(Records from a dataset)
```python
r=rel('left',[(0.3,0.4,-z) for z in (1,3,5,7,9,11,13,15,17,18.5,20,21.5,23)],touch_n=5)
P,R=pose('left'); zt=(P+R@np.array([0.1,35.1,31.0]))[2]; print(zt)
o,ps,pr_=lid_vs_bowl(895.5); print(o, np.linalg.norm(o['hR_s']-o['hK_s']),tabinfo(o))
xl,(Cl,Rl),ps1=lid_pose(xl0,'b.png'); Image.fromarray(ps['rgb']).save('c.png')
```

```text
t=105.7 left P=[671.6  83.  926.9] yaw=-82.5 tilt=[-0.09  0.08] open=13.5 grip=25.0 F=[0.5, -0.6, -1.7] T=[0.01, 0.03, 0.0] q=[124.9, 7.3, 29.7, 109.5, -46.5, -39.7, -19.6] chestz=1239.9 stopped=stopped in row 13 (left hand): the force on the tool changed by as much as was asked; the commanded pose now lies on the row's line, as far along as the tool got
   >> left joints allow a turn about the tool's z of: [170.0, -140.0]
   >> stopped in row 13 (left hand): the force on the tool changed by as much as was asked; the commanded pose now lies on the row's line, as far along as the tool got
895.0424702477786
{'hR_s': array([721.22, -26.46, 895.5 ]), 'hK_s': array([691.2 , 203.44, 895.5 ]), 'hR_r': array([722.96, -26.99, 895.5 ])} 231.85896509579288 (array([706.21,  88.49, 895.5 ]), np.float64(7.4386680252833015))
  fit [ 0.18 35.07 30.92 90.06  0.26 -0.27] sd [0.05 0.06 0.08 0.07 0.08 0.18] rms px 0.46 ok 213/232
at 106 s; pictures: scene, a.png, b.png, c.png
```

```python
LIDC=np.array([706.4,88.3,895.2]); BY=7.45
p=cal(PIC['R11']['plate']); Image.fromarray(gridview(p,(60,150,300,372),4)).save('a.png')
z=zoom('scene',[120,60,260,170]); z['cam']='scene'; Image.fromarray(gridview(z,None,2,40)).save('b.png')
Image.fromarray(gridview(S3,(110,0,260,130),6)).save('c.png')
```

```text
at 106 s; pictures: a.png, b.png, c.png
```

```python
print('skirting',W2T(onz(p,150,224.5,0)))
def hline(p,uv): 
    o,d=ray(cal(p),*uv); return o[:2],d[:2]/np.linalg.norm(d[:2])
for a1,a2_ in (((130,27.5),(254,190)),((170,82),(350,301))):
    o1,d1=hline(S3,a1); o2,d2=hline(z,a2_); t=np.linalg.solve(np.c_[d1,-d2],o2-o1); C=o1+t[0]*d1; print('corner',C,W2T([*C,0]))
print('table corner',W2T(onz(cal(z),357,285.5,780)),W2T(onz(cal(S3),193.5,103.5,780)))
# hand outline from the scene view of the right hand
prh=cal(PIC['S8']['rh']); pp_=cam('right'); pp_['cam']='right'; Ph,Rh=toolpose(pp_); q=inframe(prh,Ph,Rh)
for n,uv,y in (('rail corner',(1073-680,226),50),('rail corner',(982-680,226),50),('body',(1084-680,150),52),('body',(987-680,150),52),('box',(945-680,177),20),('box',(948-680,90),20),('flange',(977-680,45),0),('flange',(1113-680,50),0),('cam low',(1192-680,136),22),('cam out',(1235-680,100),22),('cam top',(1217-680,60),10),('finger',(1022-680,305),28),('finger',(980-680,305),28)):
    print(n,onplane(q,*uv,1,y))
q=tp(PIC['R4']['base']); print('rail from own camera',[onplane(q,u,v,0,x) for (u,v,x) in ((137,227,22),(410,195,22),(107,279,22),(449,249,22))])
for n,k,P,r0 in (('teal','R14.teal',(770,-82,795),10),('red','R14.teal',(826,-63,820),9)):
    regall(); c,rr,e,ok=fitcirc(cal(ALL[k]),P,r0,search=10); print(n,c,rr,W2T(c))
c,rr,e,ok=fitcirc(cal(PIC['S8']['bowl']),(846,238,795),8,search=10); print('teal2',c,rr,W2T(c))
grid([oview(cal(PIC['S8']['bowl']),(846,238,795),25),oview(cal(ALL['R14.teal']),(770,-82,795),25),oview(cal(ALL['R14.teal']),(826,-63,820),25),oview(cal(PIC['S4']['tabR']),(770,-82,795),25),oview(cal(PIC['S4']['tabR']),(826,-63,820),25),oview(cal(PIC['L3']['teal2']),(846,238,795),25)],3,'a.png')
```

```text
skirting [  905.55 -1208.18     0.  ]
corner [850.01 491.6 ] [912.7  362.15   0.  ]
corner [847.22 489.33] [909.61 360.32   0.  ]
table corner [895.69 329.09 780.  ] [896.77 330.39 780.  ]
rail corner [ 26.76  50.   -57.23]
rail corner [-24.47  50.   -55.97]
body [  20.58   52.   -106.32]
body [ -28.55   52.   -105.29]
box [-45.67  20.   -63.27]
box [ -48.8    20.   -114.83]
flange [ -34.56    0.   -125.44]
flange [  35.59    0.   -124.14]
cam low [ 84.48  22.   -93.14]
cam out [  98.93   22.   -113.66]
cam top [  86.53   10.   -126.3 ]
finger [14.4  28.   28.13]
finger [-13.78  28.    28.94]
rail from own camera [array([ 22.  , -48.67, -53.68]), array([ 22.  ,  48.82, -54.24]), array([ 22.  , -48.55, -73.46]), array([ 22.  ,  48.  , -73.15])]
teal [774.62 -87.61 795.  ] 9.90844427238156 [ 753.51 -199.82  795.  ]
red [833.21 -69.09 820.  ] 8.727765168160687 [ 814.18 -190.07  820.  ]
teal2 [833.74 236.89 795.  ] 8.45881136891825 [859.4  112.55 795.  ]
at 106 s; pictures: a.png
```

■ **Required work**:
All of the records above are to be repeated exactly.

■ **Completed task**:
```python
r=rel('left',[(0.3,0.4,-z) for z in (1,3,5,7,9,11,13,15,17,18.5,20,21.5,23)],touch_n=5)
P,R=pose('left'); zt=(P+R@np.array([0.1,35.1,31.0]))[2]; print(zt)
o,ps,pr_=lid_vs_bowl(895.5); print(o, np.linalg.norm(o['hR_s']-o['hK_s']),tabinfo(o))
xl,(Cl,Rl),ps1=lid_pose(xl0,'b.png'); Image.fromarray(ps['rgb']).save('c.png')
```

```text
t=105.7 left P=[671.6  83.  926.9] yaw=-82.5 tilt=[-0.09  0.08] open=13.5 grip=25.0 F=[0.5, -0.6, -1.7] T=[0.01, 0.03, 0.0] q=[124.9, 7.3, 29.7, 109.5, -46.5, -39.7, -19.6] chestz=1239.9 stopped=stopped in row 13 (left hand): the force on the tool changed by as much as was asked; the commanded pose now lies on the row's line, as far along as the tool got
   >> left joints allow a turn about the tool's z of: [170.0, -140.0]
   >> stopped in row 13 (left hand): the force on the tool changed by as much as was asked; the commanded pose now lies on the row's line, as far along as the tool got
895.0424702477786
{'hR_s': array([721.22, -26.46, 895.5 ]), 'hK_s': array([691.2 , 203.44, 895.5 ]), 'hR_r': array([722.96, -26.99, 895.5 ])} 231.85896509579288 (array([706.21,  88.49, 895.5 ]), np.float64(7.4386680252833015))
  fit [ 0.18 35.07 30.92 90.06  0.26 -0.27] sd [0.05 0.06 0.08 0.07 0.08 0.18] rms px 0.46 ok 213/232
at 106 s; pictures: scene, a.png, b.png, c.png
```

```python
LIDC=np.array([706.4,88.3,895.2]); BY=7.45
p=cal(PIC['R11']['plate']); Image.fromarray(gridview(p,(60,150,300,372),4)).save('a.png')
z=zoom('scene',[120,60,260,170]); z['cam']='scene'; Image.fromarray(gridview(z,None,2,40)).save('b.png')
Image.fromarray(gridview(S3,(110,0,260,130),6)).save('c.png')
```

```text
at 106 s; pictures: a.png, b.png, c.png
```

```python
print('skirting',W2T(onz(p,150,224.5,0)))
def hline(p,uv): 
    o,d=ray(cal(p),*uv); return o[:2],d[:2]/np.linalg.norm(d[:2])
for a1,a2_ in (((130,27.5),(254,190)),((170,82),(350,301))):
    o1,d1=hline(S3,a1); o2,d2=hline(z,a2_); t=np.linalg.solve(np.c_[d1,-d2],o2-o1); C=o1+t[0]*d1; print('corner',C,W2T([*C,0]))
print('table corner',W2T(onz(cal(z),357,285.5,780)),W2T(onz(cal(S3),193.5,103.5,780)))
# hand outline from the scene view of the right hand
prh=cal(PIC['S8']['rh']); pp_=cam('right'); pp_['cam']='right'; Ph,Rh=toolpose(pp_); q=inframe(prh,Ph,Rh)
for n,uv,y in (('rail corner',(1073-680,226),50),('rail corner',(982-680,226),50),('body',(1084-680,150),52),('body',(987-680,150),52),('box',(945-680,177),20),('box',(948-680,90),20),('flange',(977-680,45),0),('flange',(1113-680,50),0),('cam low',(1192-680,136),22),('cam out',(1235-680,100),22),('cam top',(1217-680,60),10),('finger',(1022-680,305),28),('finger',(980-680,305),28)):
    print(n,onplane(q,*uv,1,y))
q=tp(PIC['R4']['base']); print('rail from own camera',[onplane(q,u,v,0,x) for (u,v,x) in ((137,227,22),(410,195,22),(107,279,22),(449,249,22))])
for n,k,P,r0 in (('teal','R14.teal',(770,-82,795),10),('red','R14.teal',(826,-63,820),9)):
    regall(); c,rr,e,ok=fitcirc(cal(ALL[k]),P,r0,search=10); print(n,c,rr,W2T(c))
c,rr,e,ok=fitcirc(cal(PIC['S8']['bowl']),(846,238,795),8,search=10); print('teal2',c,rr,W2T(c))
grid([oview(cal(PIC['S8']['bowl']),(846,238,795),25),oview(cal(ALL['R14.teal']),(770,-82,795),25),oview(cal(ALL['R14.teal']),(826,-63,820),25),oview(cal(PIC['S4']['tabR']),(770,-82,795),25),oview(cal(PIC['S4']['tabR']),(826,-63,820),25),oview(cal(PIC['L3']['teal2']),(846,238,795),25)],3,'a.png')
```

```text
skirting [  905.55 -1208.18     0.  ]
corner [850.01 491.6 ] [912.7  362.15   0.  ]
corner [847.22 489.33] [909.61 360.32   0.  ]
table corner [895.69 329.09 780.  ] [896.77 330.39 780.  ]
rail corner [ 26.76  50.   -57.23]
rail corner [-24.47  50.   -55.97]
body [  20.58   52.   -106.32]
body [ -28.55   52.   -105.29]
box [-45.67  20.   -63.27]
box [ -48.8    20.   -114.83]
flange [ -34.56    0.   -125.44]
flange [  35.59    0.   -124.14]
cam low [ 84.48  22.   -93.14]
cam out [  98.93   22.   -113.66]
cam top [  86.53   10.   -126.3 ]
finger [14.4  28.   28.13]
finger [-13.78  28.    28.94]
rail from own camera [array([ 22.  , -48.67, -53.68]), array([ 22.  ,  48.82, -54.24]), array([ 22.  , -48.55, -73.46]), array([ 22.  ,  48.  , -73.15])]
teal [774.62 -87.61 795.  ] 9.90844427238156 [ 753.51 -199.82  795.  ]
red [833.21 -69.09 820.  ] 8.727765168160687 [ 814.18 -190.07  820.  ]
teal2 [833.74 236.89 795.  ] 8.45881136891825 [859.4  112.55 795.  ]
at 106 s; pictures: a.png
```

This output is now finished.